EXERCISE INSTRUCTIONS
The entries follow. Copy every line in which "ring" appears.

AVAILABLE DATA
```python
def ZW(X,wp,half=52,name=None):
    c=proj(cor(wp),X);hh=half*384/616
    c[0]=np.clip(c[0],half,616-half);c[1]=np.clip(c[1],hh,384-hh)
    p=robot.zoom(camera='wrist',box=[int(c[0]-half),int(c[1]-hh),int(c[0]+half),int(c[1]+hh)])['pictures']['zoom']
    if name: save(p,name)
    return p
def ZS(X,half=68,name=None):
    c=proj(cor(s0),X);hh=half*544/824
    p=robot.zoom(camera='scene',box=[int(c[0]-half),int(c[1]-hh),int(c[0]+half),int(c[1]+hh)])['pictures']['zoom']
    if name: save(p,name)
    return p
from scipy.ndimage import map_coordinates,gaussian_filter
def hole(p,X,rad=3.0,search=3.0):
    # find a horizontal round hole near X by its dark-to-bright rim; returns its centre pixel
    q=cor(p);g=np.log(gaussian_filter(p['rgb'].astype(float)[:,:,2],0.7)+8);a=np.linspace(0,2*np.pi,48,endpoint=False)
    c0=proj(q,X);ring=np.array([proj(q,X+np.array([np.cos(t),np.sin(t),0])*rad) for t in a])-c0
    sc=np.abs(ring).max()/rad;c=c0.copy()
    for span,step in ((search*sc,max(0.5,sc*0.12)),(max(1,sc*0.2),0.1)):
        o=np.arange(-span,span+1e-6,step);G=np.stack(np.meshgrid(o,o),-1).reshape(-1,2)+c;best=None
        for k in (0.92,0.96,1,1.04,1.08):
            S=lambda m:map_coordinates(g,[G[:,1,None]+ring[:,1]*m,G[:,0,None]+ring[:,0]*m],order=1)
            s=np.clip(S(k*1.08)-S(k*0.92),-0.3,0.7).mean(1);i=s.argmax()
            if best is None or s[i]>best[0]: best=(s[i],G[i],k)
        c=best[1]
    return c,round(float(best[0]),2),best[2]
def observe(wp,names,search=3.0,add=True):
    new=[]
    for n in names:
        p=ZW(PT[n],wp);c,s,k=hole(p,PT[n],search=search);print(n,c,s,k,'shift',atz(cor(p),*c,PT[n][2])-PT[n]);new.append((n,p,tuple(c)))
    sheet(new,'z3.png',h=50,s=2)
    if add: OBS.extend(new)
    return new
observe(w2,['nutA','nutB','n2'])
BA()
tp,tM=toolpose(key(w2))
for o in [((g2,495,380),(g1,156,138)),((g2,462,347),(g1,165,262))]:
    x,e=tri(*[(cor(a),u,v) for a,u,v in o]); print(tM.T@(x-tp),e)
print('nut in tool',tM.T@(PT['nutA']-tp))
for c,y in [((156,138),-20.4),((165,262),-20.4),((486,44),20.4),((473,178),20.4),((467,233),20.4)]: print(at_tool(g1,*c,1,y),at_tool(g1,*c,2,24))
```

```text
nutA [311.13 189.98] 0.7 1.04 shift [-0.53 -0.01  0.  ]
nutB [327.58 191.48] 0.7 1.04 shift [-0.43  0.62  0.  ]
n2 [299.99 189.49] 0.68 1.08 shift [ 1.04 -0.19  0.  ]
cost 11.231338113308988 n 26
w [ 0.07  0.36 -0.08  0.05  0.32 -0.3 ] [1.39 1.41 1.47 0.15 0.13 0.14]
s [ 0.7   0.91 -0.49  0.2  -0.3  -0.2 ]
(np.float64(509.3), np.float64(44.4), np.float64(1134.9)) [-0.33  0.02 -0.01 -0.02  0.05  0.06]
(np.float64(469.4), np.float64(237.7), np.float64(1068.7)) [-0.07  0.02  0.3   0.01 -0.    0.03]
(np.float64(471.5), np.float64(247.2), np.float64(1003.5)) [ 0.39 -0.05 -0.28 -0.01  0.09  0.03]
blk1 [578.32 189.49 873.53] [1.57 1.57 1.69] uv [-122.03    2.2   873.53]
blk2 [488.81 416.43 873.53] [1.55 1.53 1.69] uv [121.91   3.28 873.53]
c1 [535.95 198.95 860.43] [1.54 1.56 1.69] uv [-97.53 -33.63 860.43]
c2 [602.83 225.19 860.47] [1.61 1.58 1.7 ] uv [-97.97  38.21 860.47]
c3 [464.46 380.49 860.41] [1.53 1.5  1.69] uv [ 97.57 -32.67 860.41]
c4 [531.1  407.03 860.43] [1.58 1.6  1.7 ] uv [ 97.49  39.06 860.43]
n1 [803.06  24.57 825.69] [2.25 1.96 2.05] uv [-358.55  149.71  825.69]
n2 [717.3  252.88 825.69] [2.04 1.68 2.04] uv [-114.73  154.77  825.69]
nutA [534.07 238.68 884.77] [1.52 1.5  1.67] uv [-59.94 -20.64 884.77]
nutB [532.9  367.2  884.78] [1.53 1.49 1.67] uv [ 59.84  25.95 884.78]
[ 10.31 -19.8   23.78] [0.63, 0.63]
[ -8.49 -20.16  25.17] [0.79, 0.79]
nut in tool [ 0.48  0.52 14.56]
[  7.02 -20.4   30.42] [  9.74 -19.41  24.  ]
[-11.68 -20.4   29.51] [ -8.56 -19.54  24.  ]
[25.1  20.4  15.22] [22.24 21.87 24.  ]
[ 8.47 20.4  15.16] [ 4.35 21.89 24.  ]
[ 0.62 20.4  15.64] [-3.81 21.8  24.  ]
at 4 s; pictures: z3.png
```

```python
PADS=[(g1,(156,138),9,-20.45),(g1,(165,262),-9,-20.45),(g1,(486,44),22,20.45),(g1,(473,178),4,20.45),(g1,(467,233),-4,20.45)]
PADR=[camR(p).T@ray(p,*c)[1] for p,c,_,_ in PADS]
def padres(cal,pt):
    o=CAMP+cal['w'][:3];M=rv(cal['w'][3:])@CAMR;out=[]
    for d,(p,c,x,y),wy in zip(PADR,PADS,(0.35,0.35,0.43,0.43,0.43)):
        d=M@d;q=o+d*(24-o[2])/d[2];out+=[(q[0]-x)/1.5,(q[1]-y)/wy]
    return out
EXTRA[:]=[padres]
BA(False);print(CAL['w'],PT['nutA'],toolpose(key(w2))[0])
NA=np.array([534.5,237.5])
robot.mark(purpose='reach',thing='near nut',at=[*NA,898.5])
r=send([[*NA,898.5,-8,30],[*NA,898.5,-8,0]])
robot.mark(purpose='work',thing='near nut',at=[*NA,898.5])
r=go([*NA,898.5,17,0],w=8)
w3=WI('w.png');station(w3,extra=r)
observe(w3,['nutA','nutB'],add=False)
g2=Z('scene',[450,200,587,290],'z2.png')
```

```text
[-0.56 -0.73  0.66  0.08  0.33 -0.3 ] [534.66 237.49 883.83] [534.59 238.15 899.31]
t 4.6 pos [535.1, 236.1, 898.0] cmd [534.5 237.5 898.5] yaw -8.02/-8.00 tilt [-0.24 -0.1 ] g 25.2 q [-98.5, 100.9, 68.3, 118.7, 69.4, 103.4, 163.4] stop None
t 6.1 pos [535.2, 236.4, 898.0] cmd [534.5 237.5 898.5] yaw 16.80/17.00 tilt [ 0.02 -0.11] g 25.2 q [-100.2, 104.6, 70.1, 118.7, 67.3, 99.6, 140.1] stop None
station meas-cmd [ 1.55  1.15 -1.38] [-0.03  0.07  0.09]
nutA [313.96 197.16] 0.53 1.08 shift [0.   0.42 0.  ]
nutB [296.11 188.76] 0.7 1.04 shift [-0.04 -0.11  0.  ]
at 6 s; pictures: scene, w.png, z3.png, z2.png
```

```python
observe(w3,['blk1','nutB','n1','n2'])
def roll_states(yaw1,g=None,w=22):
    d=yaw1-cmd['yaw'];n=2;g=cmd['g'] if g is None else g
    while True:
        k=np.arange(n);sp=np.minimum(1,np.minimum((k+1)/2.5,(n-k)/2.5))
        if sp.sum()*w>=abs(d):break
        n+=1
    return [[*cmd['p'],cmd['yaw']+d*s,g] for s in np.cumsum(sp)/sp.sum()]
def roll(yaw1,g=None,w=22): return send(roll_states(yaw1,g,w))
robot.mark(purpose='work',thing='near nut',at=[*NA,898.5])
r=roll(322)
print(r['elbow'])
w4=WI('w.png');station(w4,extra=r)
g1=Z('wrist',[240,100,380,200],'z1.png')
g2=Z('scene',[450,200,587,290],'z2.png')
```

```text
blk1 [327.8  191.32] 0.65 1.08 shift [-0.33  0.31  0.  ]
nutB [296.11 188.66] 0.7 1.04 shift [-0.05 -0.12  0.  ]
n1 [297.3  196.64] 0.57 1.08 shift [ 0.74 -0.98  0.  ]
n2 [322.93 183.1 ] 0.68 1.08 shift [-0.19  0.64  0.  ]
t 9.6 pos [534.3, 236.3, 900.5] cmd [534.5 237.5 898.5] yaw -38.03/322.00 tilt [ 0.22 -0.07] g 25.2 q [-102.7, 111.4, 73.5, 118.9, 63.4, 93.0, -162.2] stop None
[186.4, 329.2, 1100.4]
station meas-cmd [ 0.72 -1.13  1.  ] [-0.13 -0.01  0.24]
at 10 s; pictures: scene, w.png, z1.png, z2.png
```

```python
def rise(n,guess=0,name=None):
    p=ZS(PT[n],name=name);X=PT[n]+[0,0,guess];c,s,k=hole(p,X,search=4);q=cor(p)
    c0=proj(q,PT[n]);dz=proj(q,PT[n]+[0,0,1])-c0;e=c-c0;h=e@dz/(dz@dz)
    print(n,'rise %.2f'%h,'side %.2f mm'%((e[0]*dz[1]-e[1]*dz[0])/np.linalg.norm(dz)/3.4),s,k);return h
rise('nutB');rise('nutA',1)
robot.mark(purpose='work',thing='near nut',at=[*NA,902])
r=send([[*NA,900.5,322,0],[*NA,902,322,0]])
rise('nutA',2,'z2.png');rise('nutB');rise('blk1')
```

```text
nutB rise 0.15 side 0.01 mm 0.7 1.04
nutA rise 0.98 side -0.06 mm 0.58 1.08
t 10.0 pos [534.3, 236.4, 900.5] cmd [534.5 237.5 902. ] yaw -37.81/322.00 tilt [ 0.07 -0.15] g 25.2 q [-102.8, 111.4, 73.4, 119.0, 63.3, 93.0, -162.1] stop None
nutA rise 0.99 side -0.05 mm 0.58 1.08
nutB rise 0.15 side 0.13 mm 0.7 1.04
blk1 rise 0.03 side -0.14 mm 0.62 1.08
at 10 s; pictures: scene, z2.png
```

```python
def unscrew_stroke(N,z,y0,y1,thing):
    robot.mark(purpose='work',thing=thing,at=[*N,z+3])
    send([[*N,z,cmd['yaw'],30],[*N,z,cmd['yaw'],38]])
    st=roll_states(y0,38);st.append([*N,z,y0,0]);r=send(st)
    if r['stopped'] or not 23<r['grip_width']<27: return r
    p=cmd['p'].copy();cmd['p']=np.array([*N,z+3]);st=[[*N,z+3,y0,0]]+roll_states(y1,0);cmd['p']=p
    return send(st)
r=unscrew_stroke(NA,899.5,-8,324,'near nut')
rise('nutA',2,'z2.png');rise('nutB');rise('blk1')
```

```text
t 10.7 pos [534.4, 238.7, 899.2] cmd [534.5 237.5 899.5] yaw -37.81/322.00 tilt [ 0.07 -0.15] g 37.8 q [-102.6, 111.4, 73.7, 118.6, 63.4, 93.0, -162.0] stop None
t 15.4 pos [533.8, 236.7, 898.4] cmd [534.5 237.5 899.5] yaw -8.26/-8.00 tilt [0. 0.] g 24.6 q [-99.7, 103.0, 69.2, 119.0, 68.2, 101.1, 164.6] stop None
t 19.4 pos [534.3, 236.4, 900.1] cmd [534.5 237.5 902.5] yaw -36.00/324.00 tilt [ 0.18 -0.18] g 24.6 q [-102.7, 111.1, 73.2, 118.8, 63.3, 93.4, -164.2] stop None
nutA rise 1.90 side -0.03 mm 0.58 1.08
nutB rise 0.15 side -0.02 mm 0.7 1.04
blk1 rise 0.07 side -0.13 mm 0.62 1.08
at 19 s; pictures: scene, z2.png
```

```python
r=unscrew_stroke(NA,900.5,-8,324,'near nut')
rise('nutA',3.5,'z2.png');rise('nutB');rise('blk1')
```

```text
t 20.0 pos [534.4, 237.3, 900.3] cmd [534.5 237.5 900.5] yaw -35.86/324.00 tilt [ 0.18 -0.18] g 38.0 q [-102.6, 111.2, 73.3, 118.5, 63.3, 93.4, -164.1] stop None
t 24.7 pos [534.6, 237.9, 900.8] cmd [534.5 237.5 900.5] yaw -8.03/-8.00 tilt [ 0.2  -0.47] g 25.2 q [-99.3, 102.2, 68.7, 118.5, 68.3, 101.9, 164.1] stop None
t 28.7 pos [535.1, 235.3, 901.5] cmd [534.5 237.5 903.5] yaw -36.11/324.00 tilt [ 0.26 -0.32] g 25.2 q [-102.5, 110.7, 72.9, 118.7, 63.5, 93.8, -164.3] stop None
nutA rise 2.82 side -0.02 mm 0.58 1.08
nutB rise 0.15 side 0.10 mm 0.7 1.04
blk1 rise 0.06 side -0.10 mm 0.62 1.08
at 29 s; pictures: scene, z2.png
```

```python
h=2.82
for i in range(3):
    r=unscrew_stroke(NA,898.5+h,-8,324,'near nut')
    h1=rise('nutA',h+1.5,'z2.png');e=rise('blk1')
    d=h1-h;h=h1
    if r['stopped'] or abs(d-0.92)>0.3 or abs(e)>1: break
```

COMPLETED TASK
    c0=proj(q,X);ring=np.array([proj(q,X+np.array([np.cos(t),np.sin(t),0])*rad) for t in a])-c0
    sc=np.abs(ring).max()/rad;c=c0.copy()
            S=lambda m:map_coordinates(g,[G[:,1,None]+ring[:,1]*m,G[:,0,None]+ring[:,0]*m],order=1)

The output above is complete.